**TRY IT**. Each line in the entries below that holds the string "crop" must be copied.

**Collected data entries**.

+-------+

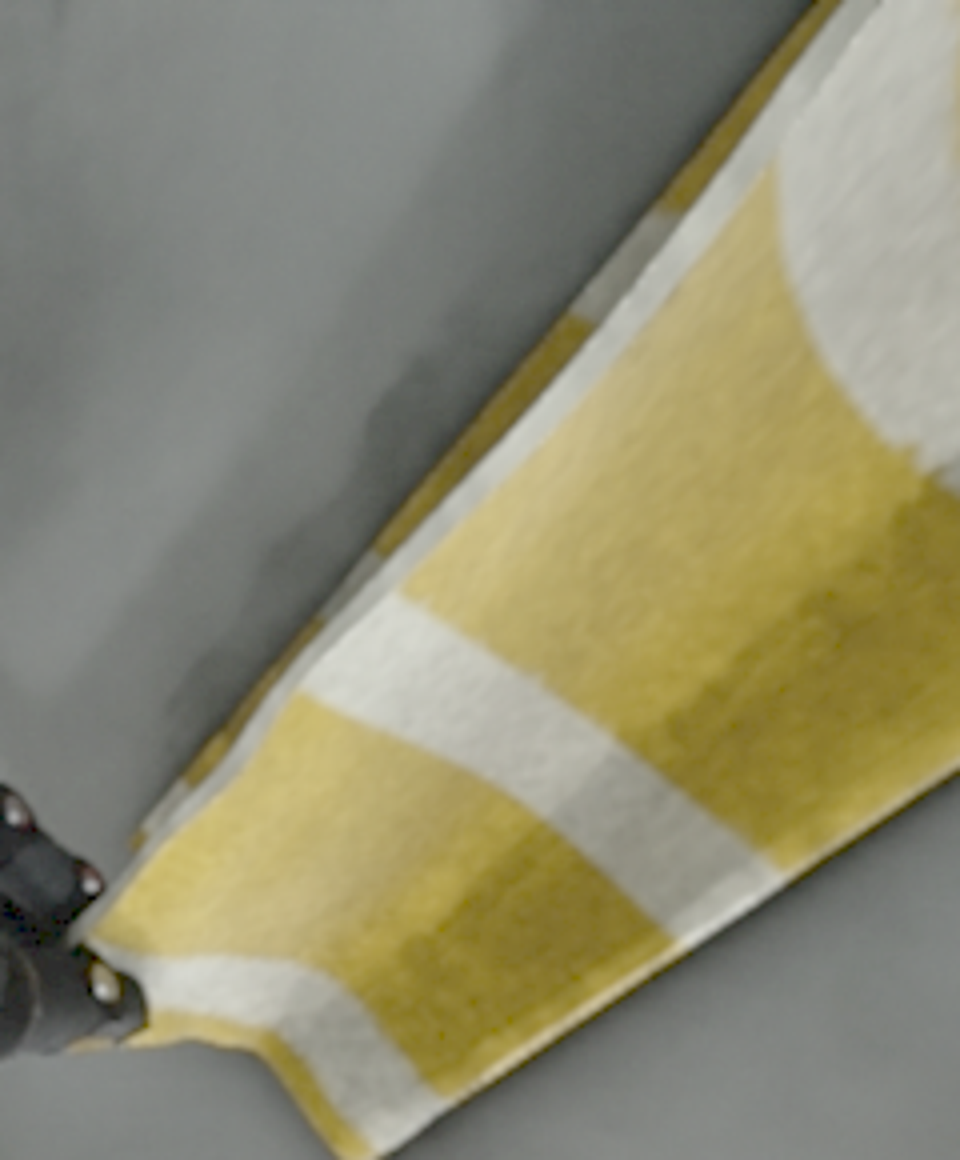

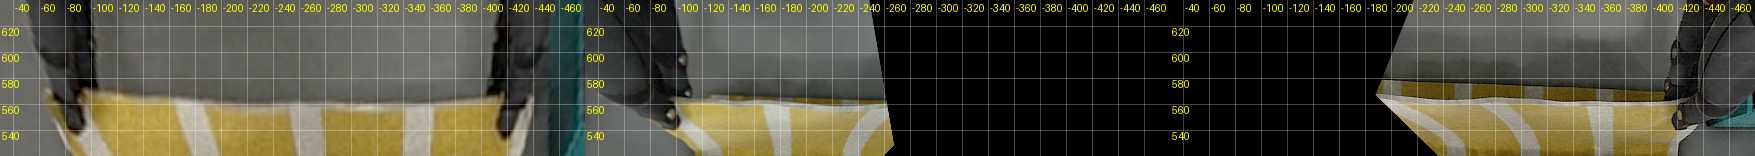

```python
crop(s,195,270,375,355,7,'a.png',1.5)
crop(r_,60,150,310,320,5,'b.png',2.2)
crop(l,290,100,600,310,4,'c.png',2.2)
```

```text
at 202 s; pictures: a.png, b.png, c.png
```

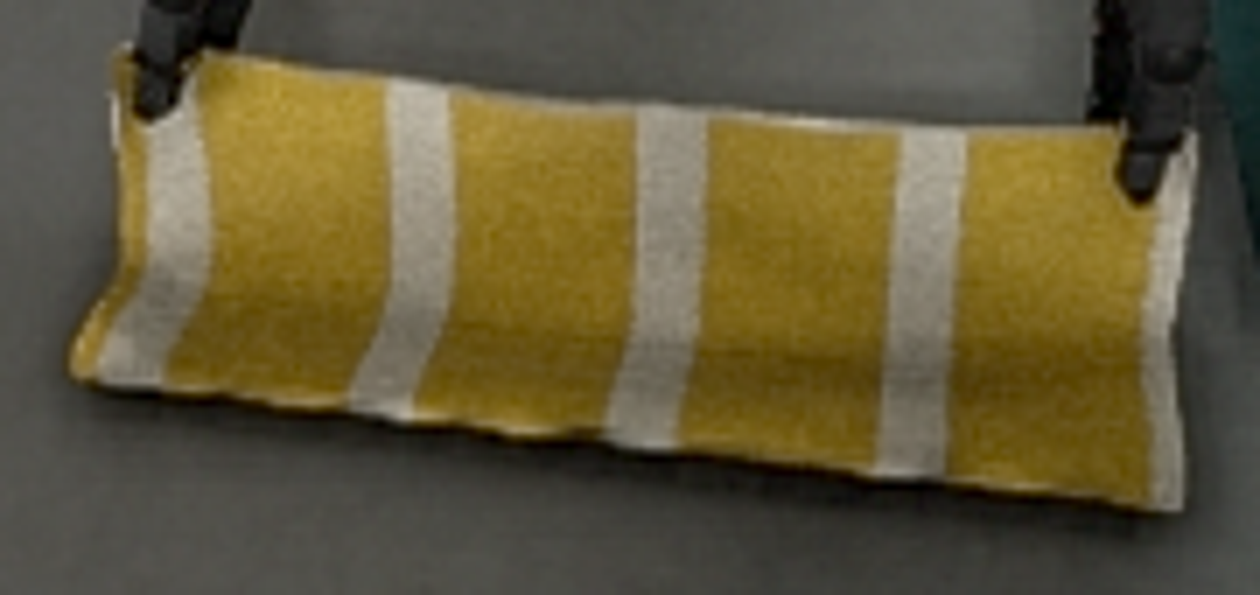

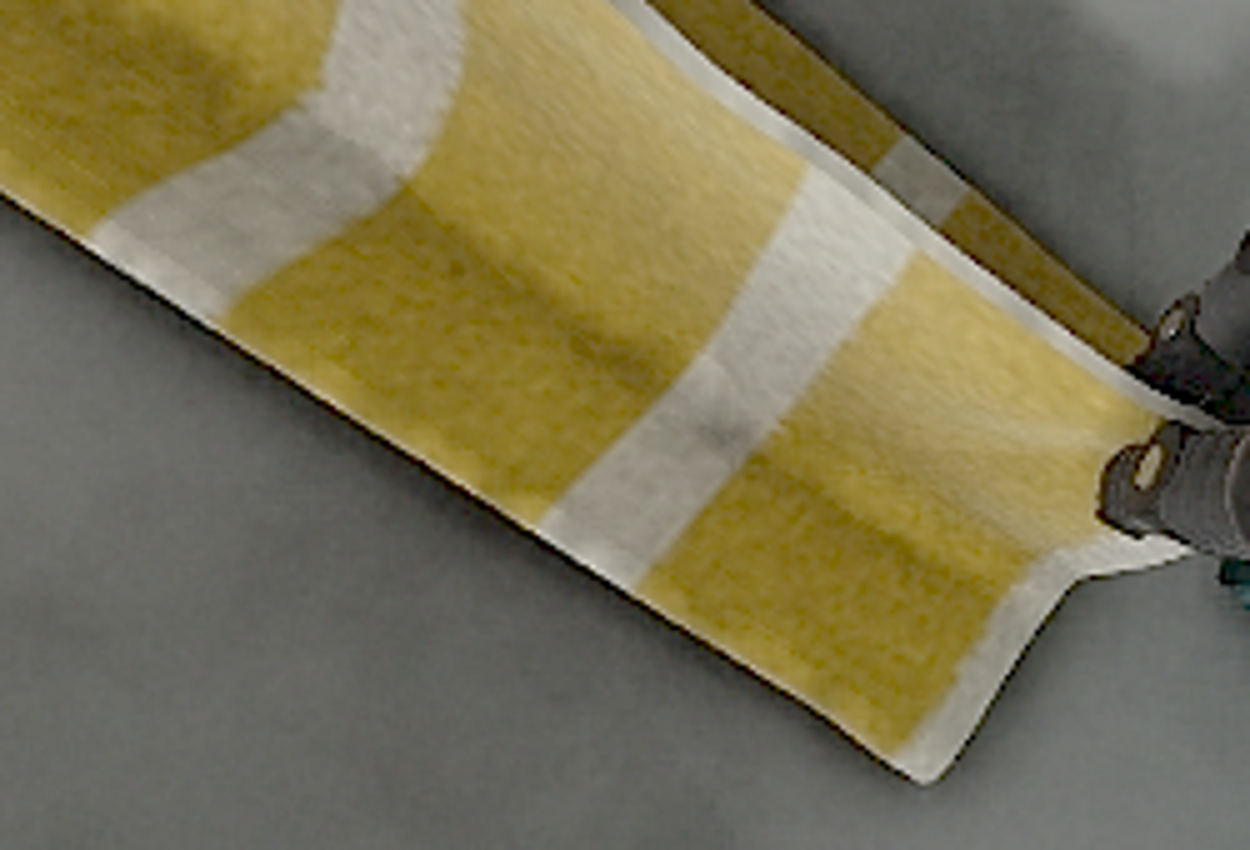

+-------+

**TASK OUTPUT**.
crop(s,195,270,375,355,7,'a.png',1.5)
crop(r_,60,150,310,320,5,'b.png',2.2)
crop(l,290,100,600,310,4,'c.png',2.2)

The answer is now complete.